Not surprisingly, tears confused Darwin.

Ignoring the fact that Charles Darwin was a man and they'd just discovered that tears fail to move men to empathy, the scientists' press release cites Darwin's puzzlement over the purpose of emotional tears. Sobel suggests this study could prove a biological basis for these chemo-signals. "There is no reproductive advantage to sex during menstruation," he said this morning.

Frustrated, I posted my thoughts to my Facebook page. This prompted a flurry of response.

"Women might want to have sex, but a man is more likely to force a partner into it," said one, which left me wondering what my friend thought this implied in terms of this study. Predators have a long history of failing to be deterred by tears, probably because sexual aggression is not an act of sex but of violence.

"Can we please get past the 'Men are from Mars, Women are from Venus' crap?... Empathy deficiency is an affliction that does not discriminate." I liked this one, but it made me reflect on what my own statement above ignored. Testosterone and aggression are linked, just like testosterone and arousal.
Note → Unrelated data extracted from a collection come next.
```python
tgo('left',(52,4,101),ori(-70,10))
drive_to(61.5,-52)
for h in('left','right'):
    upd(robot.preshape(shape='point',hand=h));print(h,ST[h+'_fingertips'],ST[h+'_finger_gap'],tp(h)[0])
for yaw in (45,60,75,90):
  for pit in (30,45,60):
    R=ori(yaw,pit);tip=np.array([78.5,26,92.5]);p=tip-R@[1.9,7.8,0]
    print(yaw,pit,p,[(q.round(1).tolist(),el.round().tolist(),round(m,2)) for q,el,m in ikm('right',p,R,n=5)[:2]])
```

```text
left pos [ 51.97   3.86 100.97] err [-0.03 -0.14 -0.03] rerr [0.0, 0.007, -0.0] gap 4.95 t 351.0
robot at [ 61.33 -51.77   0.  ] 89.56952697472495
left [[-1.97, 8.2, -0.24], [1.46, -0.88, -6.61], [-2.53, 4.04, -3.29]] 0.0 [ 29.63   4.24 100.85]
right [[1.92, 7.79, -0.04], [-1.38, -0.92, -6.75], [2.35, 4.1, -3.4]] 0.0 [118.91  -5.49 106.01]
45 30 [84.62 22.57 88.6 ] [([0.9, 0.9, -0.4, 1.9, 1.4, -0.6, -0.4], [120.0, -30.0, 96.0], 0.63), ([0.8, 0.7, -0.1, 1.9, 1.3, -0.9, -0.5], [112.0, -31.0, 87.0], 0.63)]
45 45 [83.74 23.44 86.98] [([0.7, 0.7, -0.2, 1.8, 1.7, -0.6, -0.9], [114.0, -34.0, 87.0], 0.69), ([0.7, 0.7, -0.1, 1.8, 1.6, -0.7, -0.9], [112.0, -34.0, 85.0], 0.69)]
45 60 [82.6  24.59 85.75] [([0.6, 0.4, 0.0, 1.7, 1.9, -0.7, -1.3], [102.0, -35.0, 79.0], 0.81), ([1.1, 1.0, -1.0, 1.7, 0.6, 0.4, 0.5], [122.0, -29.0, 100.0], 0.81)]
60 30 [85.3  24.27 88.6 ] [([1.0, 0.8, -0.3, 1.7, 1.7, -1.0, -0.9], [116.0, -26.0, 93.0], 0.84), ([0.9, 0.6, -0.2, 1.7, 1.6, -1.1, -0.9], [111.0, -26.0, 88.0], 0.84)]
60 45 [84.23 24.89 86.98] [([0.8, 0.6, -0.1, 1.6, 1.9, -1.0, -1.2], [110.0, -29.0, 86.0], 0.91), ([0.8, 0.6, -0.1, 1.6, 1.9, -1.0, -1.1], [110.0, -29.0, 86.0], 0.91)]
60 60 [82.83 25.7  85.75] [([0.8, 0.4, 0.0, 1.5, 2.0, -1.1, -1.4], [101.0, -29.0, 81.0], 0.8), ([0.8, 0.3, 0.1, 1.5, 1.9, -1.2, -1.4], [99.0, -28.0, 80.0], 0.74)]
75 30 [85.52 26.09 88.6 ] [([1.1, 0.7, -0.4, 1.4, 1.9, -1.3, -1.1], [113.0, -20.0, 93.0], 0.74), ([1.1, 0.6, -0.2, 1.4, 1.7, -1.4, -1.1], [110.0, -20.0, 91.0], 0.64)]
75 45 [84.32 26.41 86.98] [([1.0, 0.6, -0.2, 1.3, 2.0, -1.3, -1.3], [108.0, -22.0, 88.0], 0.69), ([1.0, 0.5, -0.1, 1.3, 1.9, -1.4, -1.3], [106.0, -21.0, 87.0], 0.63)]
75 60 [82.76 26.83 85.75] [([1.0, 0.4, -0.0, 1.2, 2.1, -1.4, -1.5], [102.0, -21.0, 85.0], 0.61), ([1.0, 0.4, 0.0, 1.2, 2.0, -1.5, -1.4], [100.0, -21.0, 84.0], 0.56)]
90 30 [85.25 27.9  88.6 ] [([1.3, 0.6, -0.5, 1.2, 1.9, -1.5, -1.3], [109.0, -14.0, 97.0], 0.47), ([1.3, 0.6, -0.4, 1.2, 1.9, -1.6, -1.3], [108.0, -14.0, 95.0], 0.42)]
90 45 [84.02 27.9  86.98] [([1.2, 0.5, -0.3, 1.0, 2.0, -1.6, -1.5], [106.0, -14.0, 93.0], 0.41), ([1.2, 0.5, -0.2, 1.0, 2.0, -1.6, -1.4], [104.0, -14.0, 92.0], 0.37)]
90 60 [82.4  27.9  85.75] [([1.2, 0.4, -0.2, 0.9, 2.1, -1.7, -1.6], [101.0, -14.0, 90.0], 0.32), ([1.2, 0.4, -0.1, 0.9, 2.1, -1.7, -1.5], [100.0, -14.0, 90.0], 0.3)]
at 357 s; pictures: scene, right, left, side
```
"Behavior is complex," Sobel said. "We're a long way from application."

Yet I wondered why didn't the scientists check to see what effect tears had on women? This, Sobel said, is for the next study.

That the most astonishing finding of their research was quashed in favor of promoting negative stereotypes about emotional women is depressing, but the hype does mean the research will continue. Currently the team is gearing up for the next study, including the effect of men's tears. Let's hope that this time around they include male and female subjects.